Under the palm trees and surrounded by sea air, we began to wonder.
We began to wonder, was this trip really worth it? My dad, who had to work and couldn’t make the trip, sat at home, nervous. He held a fear we would get stuck in quarantine, unable to return home. Helpless, across the ocean. During the second half of our trip, states began announcing stay-at-home orders, including our home state of Iowa. Hawaii, naturally isolated, did not contain many COVID cases yet and was tentatively still open for business. Although many businesses chose to close.
Our second hotel sat in a U-shape, centered around a small water park. At the top of the U, sat a man-made inlet of a beach allowed the waves to break on rocks at the top of the lagoon, before rolling in gently to the sand. One night my aunt and I—along with my scootering uncle—walked around the beach to the rocks that sat at the top. She stayed behind while I climbed the rocks to get an uninhibited view of the sunset.
I felt like I walked to the edge of the world.

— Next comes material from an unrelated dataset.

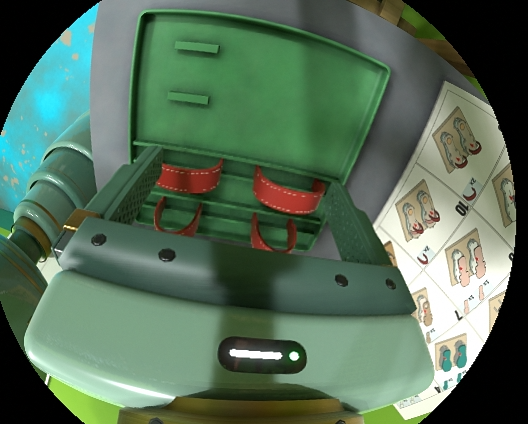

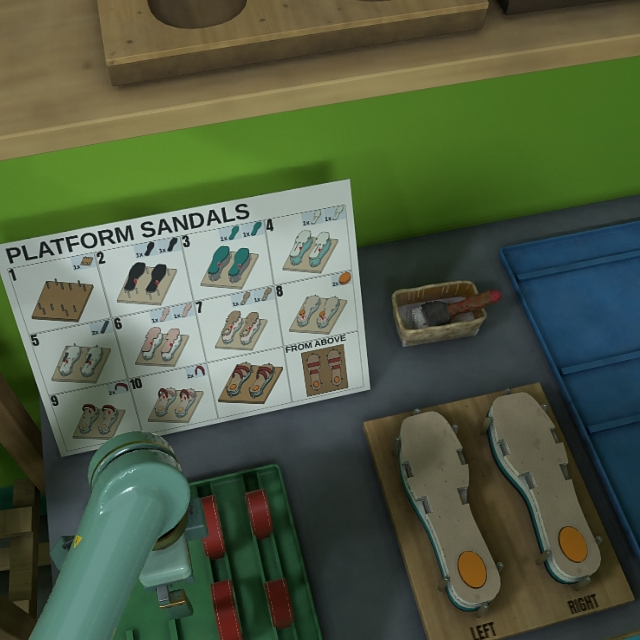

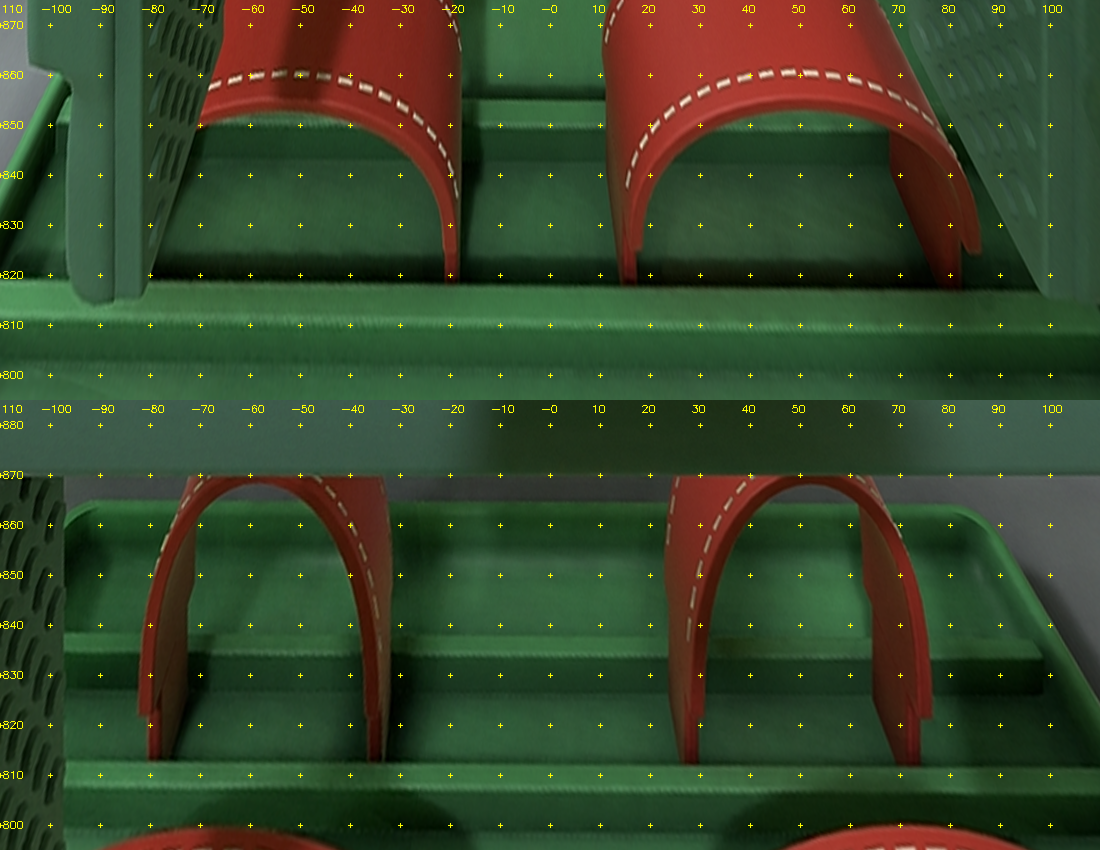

Nothing sat between me and the sunset but an open ocean. It felt as if I swam just far enough, I would reach the edge and merge into the orange glow at the horizon. I sat in silence, among the other tourists who braved the rocks. We took pictures and watched as the sun set below the sea.
Peace: the only word to describe this moment. It gave me time to think. It gave me time to feel guilt. Was my relaxing beach vacay more important than the safety of those who lived on the island? Was I self-centered for the thought to cross my mind only then? I could listen to pre-recorded ocean sounds and read at home, without endangering anyone to COVID exposure.

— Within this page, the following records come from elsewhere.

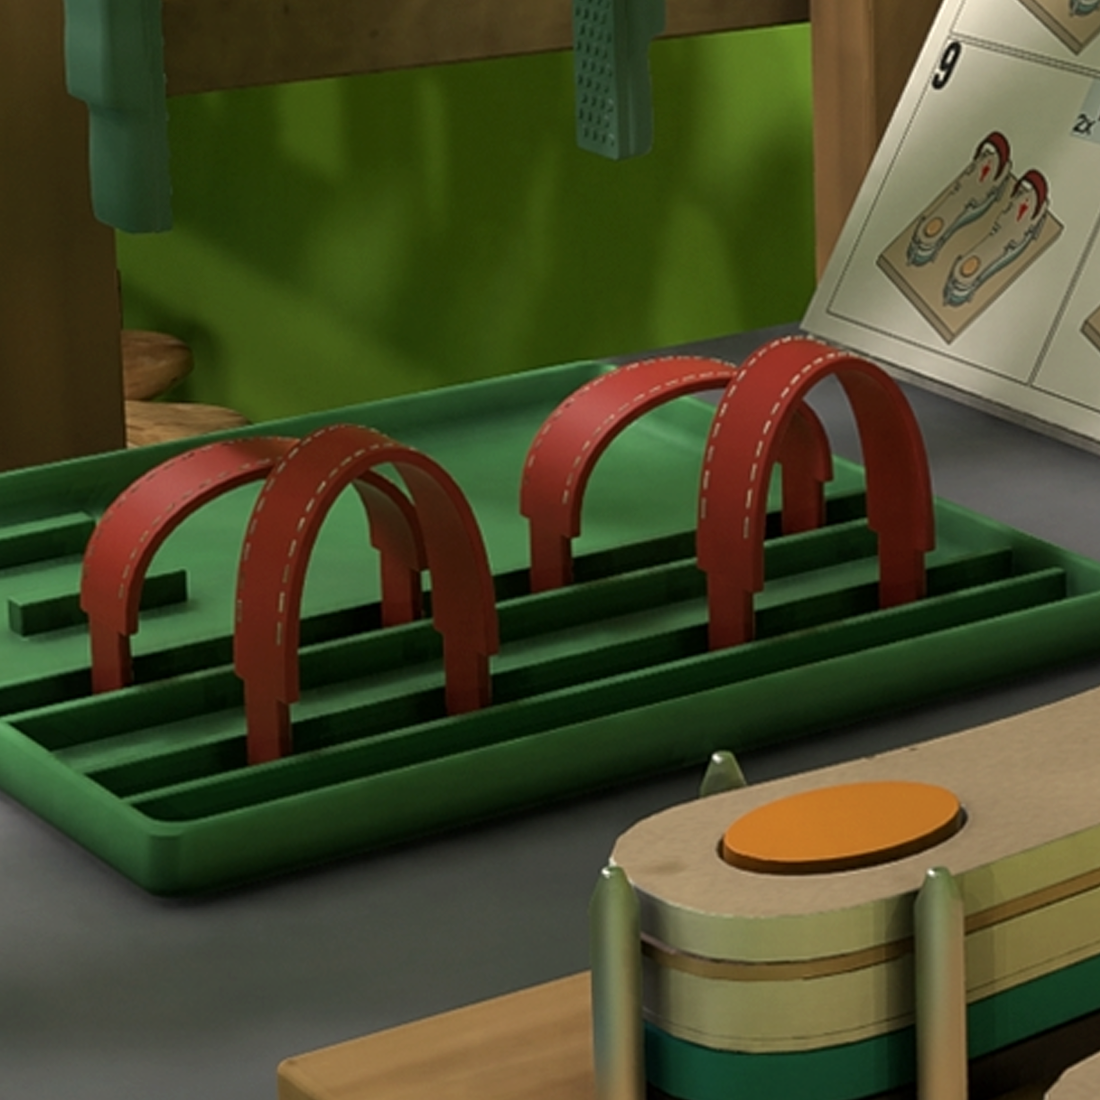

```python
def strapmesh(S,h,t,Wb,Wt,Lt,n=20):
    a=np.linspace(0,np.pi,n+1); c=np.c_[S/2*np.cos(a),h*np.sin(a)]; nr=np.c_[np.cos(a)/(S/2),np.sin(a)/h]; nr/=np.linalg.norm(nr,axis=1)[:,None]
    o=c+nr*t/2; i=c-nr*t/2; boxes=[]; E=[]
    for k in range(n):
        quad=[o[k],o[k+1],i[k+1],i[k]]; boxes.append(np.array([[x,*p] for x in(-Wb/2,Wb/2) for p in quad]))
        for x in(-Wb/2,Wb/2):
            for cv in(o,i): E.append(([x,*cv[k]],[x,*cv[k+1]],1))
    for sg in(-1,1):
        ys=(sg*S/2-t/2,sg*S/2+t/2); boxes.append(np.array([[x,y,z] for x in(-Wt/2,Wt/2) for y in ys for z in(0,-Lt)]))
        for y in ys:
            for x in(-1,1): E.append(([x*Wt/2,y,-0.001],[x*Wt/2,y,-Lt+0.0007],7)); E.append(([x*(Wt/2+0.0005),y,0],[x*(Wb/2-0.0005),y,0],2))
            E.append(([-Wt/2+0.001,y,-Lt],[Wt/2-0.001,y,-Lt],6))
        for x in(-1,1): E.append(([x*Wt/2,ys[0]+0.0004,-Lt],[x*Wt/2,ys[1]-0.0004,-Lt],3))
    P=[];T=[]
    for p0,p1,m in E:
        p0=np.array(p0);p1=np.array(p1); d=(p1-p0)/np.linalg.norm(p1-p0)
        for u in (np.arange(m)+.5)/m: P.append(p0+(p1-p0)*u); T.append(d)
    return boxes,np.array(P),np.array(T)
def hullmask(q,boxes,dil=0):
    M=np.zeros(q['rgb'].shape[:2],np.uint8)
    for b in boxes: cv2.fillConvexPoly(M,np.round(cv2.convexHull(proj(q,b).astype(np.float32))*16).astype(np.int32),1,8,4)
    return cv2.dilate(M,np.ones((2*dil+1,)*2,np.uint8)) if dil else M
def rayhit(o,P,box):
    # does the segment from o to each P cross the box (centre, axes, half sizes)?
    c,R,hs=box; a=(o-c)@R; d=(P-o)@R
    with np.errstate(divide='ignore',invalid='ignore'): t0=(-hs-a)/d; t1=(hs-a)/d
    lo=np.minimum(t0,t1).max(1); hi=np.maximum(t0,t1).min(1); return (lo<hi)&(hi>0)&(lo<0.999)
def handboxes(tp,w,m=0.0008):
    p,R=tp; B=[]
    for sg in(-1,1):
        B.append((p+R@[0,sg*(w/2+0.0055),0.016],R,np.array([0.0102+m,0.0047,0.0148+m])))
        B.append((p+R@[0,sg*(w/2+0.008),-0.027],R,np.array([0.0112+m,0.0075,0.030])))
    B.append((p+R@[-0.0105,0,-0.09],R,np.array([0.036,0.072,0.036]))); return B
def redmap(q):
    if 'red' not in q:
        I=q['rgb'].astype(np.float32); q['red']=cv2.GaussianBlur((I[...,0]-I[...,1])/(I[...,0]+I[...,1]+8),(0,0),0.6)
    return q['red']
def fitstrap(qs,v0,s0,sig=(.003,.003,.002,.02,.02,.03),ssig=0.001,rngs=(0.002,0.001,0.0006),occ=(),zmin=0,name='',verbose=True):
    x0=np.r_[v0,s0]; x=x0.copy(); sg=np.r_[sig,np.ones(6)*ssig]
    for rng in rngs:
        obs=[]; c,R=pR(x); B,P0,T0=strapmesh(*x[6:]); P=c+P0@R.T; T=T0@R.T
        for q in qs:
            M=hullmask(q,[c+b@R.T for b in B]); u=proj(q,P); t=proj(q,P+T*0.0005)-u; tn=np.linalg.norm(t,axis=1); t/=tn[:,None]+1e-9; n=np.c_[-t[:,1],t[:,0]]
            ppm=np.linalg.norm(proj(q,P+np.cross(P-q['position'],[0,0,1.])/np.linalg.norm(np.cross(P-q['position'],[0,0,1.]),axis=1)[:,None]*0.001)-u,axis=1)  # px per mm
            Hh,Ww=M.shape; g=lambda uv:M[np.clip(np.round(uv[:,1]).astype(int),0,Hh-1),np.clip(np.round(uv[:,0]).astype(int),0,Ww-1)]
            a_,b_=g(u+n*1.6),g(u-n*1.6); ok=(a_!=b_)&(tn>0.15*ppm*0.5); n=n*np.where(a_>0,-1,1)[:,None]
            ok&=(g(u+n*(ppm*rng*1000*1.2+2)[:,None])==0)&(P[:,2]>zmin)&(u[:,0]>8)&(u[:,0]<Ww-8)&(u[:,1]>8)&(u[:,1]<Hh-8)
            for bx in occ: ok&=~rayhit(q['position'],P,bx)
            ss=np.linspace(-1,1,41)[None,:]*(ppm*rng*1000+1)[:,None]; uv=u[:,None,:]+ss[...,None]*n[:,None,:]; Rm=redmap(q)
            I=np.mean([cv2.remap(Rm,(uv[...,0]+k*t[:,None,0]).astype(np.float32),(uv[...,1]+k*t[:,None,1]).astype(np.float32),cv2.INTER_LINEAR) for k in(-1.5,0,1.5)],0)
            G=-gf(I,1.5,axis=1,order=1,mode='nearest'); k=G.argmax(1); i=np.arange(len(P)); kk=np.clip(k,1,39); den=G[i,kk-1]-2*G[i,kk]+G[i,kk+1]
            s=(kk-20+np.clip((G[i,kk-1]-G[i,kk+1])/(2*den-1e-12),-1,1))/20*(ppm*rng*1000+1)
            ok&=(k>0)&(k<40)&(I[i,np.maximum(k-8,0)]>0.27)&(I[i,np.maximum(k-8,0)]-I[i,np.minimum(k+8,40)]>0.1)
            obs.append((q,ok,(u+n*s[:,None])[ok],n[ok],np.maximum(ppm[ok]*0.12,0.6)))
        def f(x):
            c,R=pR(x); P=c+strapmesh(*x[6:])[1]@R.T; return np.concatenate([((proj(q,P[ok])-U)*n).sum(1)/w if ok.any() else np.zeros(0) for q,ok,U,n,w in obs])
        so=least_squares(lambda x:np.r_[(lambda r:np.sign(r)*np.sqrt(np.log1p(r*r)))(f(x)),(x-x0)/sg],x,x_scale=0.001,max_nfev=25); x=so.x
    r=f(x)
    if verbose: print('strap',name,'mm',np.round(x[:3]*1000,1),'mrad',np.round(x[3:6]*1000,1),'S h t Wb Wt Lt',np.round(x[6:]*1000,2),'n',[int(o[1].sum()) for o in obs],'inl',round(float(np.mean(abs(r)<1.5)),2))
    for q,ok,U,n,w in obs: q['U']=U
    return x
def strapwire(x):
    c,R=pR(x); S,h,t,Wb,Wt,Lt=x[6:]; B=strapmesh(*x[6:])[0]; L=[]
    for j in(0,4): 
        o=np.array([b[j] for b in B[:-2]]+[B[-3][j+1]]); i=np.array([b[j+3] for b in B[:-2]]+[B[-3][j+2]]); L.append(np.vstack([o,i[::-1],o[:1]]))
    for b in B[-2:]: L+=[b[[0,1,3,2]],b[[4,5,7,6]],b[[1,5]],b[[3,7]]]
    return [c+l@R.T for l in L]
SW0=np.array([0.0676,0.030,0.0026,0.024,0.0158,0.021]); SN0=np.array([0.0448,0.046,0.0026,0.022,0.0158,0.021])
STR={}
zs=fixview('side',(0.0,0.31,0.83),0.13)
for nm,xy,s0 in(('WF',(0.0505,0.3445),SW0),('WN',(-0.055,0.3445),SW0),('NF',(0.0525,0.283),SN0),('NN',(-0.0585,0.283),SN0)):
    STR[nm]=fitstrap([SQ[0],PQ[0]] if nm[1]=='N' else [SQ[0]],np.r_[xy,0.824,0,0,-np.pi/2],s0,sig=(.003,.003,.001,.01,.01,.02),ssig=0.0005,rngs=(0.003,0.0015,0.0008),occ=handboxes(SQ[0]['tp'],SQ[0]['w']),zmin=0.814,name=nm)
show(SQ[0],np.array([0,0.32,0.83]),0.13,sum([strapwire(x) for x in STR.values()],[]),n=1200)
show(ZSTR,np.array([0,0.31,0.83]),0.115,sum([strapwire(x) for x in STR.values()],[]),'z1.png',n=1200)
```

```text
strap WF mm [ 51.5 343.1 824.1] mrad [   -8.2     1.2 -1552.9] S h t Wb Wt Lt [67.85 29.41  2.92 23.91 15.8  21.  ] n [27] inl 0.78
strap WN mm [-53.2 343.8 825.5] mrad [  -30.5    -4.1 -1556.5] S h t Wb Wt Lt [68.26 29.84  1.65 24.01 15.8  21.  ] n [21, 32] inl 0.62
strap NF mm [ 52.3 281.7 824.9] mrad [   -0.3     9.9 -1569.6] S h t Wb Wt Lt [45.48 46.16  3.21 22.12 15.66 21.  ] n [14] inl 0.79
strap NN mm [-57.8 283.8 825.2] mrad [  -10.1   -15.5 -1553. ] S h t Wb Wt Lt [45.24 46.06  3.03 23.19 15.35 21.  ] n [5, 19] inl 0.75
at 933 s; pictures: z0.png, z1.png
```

Those thoughts plagued me for the rest of the trip. I quit posting pictures to social media. I kept an eye on the news, seeing what the country and the state of Hawaii announced. I worried.
The return flight from Honolulu to Houston was full.

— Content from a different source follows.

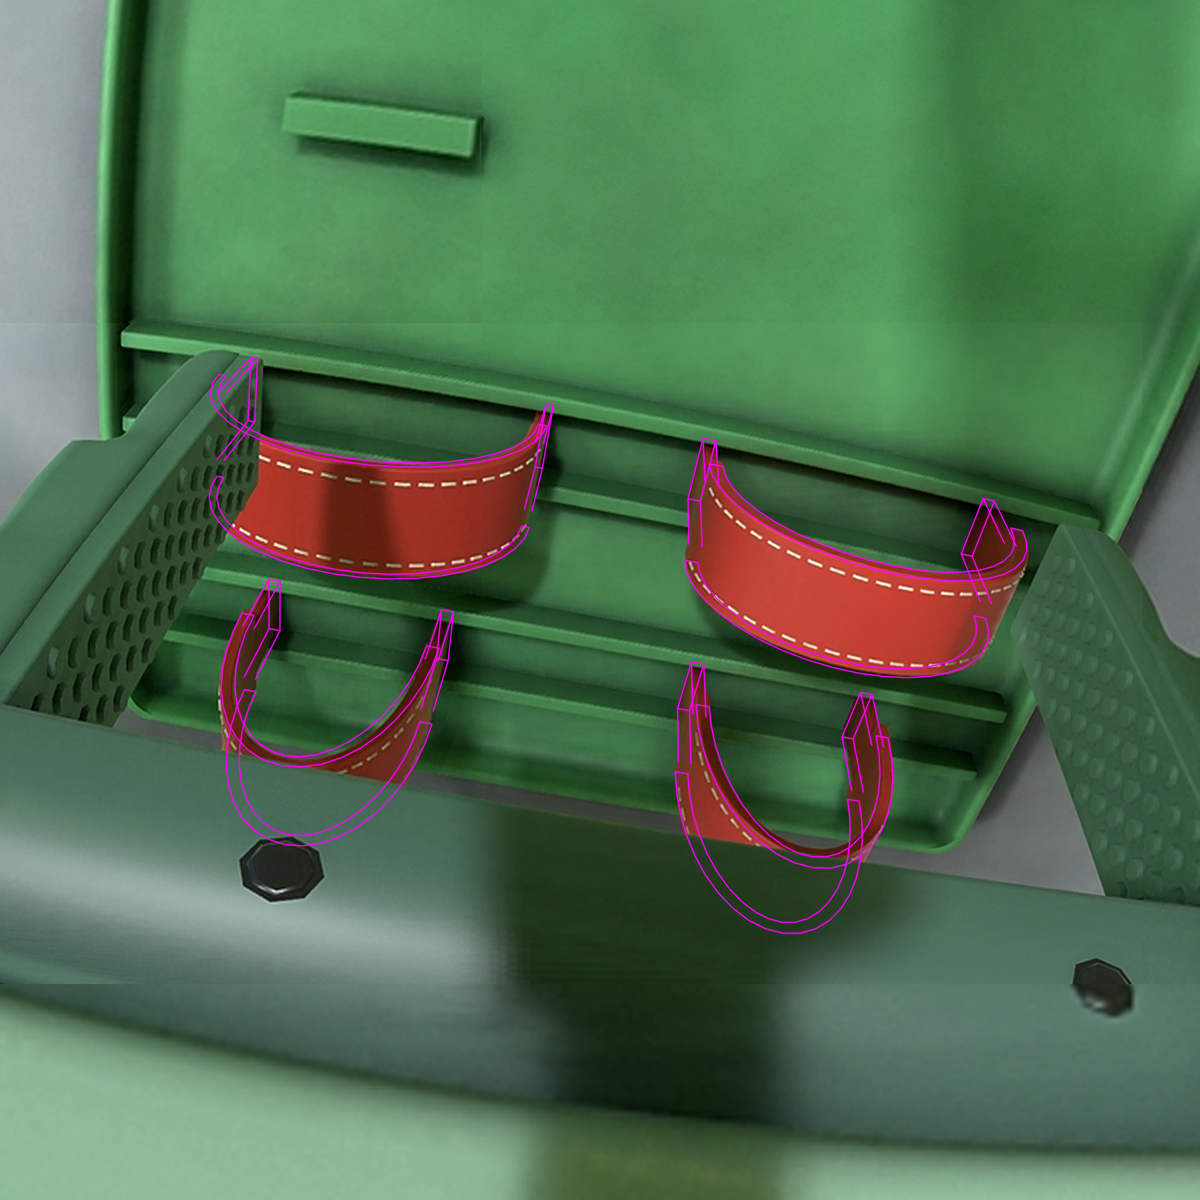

More passengers wore masks. When we exited the plane, my family waited at the gate for my uncle to deboard last, his broken foot slowing him down. I, with chronic allergies, let out a small cough, causing a stranger to move to the other side of the gate. Our next flight, from Houston to Des Moines, sat not even half full.
We left the island on March 22 and the next day Hawaii announced its own stay-at-home order. Our second resort closed two days after our check-out. My family quarantined for two weeks, not daring to even enter a grocery store, scared we could pass on the virus. Throughout the pandemic, though in the following months a few made contact with the virus, no one in my immediate family ever tested positive for COVID-19.
Lucky for us, our trip did not end in anyone contracting COVID. The worry we held seems a bit silly in retrospect, seeing how numbers sit higher in the summer of 2021 than they numbered in March of 2020, but people are traveling once again.
The guilt on the other hand—still yet to subside for me.
I still wonder, was the trip worth it? I loved my time on the beach, the books I read, the time spent with family and the nights under a clear Hawaii sky, where the stars felt so close I wanted to reach out and grab them. If we sat next to the wrong person in the airport or ran into someone sick at the grocery store just before leaving, we would possibly spread the virus.
As mask mandates end and parties ramp up, I can’t help but check the daily death toll. Over 600,000 Americans died from this virus in the last year and a half, yet we still prioritize ourselves above the good of those most vulnerable.
Not to be a bummer, but should we really celebrate the end of COVID just yet? Should we not feel a little guilt for rushing to the beaches? Or will another day come, sometime this fall, where we will watch as the world shuts down? I just hope this time, I don’t find myself on a beach the next day. I don’t know how I’ll handle the guilt.